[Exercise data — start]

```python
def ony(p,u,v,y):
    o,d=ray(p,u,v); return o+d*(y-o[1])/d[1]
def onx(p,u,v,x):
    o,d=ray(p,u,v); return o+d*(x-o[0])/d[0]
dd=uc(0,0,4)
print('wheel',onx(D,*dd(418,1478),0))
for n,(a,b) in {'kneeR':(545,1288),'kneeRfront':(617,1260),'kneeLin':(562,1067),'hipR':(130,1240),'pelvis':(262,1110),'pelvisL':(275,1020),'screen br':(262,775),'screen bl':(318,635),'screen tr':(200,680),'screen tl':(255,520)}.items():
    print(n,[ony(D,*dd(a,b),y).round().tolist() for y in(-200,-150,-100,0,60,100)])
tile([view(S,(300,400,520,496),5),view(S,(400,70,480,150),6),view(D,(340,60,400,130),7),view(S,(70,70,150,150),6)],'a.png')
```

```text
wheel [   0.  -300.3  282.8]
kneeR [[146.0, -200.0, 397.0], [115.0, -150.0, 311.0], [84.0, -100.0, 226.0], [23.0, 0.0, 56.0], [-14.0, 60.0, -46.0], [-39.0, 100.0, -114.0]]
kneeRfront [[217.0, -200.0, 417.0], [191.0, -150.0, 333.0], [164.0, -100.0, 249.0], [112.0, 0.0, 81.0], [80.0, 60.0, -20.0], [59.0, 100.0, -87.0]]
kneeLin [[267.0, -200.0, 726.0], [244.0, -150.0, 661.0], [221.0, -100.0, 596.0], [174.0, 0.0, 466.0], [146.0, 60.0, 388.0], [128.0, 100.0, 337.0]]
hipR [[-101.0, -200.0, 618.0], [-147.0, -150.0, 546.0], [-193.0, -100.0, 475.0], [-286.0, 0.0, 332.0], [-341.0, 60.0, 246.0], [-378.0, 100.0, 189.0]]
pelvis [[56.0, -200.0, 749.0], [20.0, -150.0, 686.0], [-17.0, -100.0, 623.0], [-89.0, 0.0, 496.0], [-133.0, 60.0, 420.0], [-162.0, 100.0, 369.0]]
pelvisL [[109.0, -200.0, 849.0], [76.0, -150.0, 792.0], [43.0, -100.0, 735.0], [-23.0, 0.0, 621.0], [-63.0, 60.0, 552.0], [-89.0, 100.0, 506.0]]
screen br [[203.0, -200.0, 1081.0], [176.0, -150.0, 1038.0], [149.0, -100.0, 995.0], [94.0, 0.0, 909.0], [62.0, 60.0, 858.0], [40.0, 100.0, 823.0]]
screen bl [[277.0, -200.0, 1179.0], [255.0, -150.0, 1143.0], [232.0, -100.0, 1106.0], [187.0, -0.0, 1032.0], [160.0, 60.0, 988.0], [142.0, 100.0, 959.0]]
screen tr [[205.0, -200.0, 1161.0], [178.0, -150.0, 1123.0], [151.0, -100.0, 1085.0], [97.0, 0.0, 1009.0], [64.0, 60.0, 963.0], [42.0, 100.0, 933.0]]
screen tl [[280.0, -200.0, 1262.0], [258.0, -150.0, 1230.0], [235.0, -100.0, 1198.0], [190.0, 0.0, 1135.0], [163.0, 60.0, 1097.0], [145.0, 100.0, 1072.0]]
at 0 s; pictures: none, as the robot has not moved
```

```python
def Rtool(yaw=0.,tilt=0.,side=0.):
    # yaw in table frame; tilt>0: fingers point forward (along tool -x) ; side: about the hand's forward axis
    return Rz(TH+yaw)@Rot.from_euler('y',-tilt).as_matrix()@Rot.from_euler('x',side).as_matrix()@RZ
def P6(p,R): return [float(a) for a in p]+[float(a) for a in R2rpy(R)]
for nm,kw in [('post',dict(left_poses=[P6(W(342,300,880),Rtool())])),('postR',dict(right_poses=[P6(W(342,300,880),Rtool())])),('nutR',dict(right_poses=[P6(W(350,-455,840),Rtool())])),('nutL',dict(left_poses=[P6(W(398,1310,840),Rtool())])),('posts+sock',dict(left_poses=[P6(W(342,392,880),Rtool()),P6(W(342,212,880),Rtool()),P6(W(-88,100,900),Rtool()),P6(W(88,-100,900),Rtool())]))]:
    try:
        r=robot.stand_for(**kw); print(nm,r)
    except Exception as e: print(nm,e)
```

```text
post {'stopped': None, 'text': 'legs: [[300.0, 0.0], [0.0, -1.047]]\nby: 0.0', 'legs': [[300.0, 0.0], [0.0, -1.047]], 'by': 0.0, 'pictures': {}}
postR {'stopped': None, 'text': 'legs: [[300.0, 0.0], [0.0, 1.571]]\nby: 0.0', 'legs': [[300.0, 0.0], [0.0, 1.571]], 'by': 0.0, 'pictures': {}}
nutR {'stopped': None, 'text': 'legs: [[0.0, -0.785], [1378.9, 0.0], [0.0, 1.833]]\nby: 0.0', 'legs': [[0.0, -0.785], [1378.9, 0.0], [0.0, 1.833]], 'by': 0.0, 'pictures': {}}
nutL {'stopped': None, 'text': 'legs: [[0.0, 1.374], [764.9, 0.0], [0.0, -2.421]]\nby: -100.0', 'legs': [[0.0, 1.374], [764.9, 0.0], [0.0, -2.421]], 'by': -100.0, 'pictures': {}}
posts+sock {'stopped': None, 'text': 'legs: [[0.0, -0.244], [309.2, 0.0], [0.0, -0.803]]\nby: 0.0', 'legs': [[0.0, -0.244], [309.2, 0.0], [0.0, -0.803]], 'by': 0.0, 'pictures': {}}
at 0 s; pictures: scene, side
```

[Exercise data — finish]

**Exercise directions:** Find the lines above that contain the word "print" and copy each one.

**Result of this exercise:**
print('wheel',onx(D,*dd(418,1478),0))
    print(n,[ony(D,*dd(a,b),y).round().tolist() for y in(-200,-150,-100,0,60,100)])
        r=robot.stand_for(**kw); print(nm,r)
    except Exception as e: print(nm,e)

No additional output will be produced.